Nuestra Historia:
La historia de nuestra Biblioteca comenzó a nacer cuando Germana Genoveva Agripina Lattuga, esposa de Absalón Rojas redacta su propio testamento.
Con fecha 1º de abril de 1958 lega sus 38 hectáreas en el arroyo Felicaria – Segunda Sección de Islas del Delta – Partido de San Fernando – Buenos Aires para cumplir con su sueño: ayudar a los isleños, en lo que respecta a la salud y la cultura.
Su fallecimiento se produce un mes después, el 1° de Mayo.
Genoveva destina su tierra para el establecimiento de una Sala de Primeros Auxilios “…que se llamará Absalón Rojas en recuerdo de mi esposo quien tanto amó a los isleños” y una Biblioteca Pública “…que llevará el nombre de Santa Genoveva en honor a la patrona de París mi ciudad natal.
De la última voluntad de Genoveva surge la necesidad de constituir la Sociedad de Fomento Vecinal Arroyo Felicaria.
Así fue que se reunieron los vecinos isleños del arroyo Felicaria y aledaños encabezados por la Srta. Marjorie Clements, y a puro fervor, le dieron forma a una nueva organización.
El objetivo inicial fue cumplir con el testamento y llevar adelante el sueño de todos: mejorar la calidad de vida de los vecinos instalando la Sala de Primeros Auxilios y la Biblioteca.
Así fue que el 1° de Octubre se fundó la Sociedad de Fomento Vecinal Arroyo Felicaria.
Poco tiempo después se fue transformando la casa de Genoveva en una Sala de Primeros Auxilios, en cuya sala de espera se le fue dando forma a la biblioteca. Los primeros libros fueron los que habían pertenecido a Genoveva, muchos de ellos en francés, y muchos de gran valor, firmados por el escritor-historiador Ricardo Rojas, hermano de Absalón.
Marjorie Clements, la presidente de la Institución junto a sus sobrinas Sonia y Victoria y Liana hicieron el inventario de todo el material. Los libros fueron colocados en las vitrinas de la casa (las que hoy conservamos en nuestra biblioteca).
Dicen que en la glorieta que hay en el jardín pasaba Genoveva horas leyendo a resguardo de los mosquitos.
Amadeo Anselmi (tesorero de la Sociedad de Fomento), a cargo de la sala y la biblioteca que conoció muy bien a Genoveva, y para quien ese era un lugar casi sagrado un día decidió que los libros no se tocarían más. La razón fue que médicos que trabajaban en la sala habían robado varios.
Así fue que la biblioteca se convirtió en casi un museo.

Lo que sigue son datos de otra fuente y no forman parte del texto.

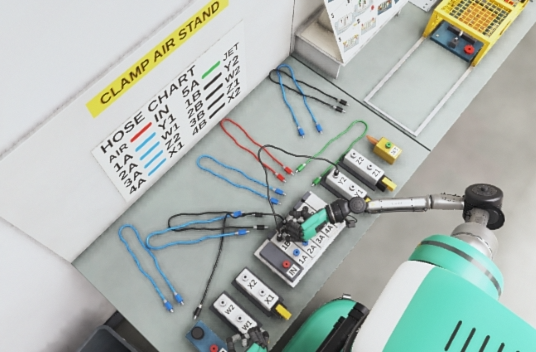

La Sociedad de Fomento dedicó, entonces toda su energía al mantenimiento y funcionamiento de la sala.
Muchos años después Marjorie Clements entregó la posta, con toda su confianza, a “los jóvenes” y así fue que en el `96 se renovó gran parte de la Comisión Directiva.
En 1999 cambió la razón social de nuestra Institución y pasó a ser Sociedad de Fomento Vecinal Arroyo Felicaria y Biblioteca Popular Santa Genoveva.

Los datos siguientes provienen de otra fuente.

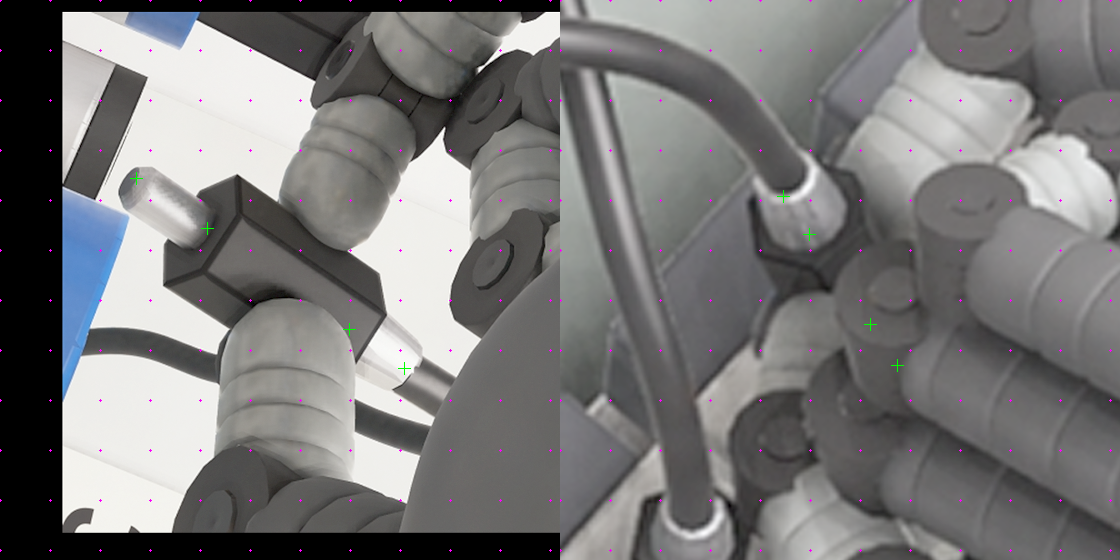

A partir de entonces transformamos la pequeña biblioteca en una pujante institución de nuestro querido delta, y año a año fuimos consiguiendo ser reconocidos no solo por los municipios locales y vecinos, sino también por innumerables instituciones que se solidarizaron con nuestra causa.

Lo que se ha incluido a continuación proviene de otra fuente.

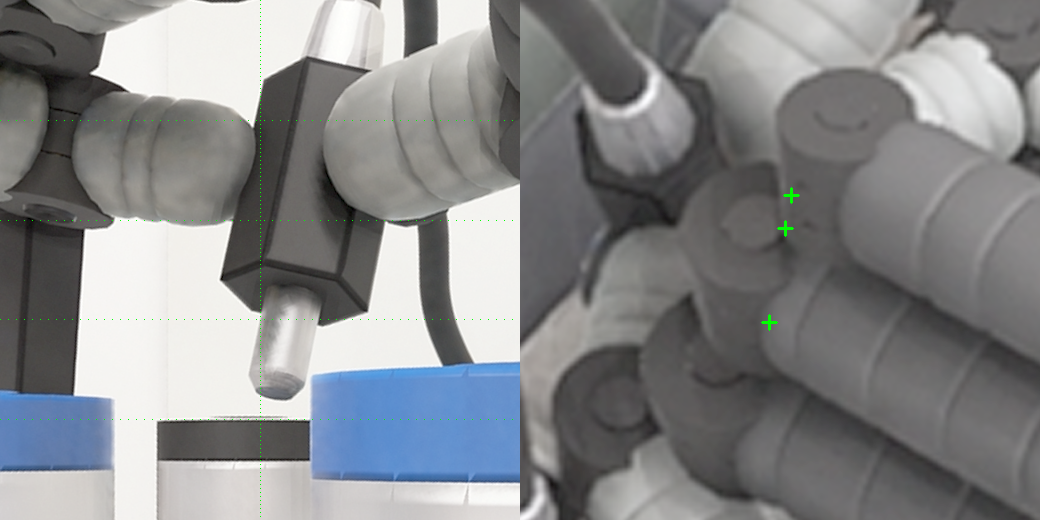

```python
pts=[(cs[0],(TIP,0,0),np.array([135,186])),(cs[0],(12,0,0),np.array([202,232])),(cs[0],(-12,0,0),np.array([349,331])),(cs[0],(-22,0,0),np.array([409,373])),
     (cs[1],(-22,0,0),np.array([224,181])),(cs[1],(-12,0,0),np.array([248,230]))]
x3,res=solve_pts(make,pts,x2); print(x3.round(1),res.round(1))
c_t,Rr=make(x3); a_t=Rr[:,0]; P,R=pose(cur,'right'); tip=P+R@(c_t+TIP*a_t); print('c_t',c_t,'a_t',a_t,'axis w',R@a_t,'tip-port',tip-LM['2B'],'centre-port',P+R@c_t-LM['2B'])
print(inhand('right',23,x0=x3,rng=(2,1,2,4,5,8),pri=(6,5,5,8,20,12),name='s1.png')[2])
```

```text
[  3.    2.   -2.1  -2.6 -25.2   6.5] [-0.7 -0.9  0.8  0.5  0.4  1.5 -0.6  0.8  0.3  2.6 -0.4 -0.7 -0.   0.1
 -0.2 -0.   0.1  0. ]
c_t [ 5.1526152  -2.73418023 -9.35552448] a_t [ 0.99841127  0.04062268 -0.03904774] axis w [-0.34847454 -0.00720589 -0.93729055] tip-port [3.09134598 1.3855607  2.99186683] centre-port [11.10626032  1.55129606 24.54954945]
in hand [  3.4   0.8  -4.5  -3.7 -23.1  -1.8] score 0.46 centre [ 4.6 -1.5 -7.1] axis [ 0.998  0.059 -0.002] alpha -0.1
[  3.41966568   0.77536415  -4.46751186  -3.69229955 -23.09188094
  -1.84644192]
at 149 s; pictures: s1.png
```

Uno de nuestros orgullos es haber gestionado el apoyo de la Nación a través de la Comisión Nacional Protectora de Bibliotecas Populares (CONABIP) y de la Provincia a través de la Dirección Provincial de Bibliotecas Públicas y Especiales.
Hoy, estamos orgullosos de formar parte activa de la CONABIP (www.conabip.org.ar) y de ser una de las bibliotecas más reconocidas en todo el país, tanto por nuestra particularidad geográfica como también por la forma en que distribuimos nuestros libros y llegamos a nuestros lectores; siempre a través del agua.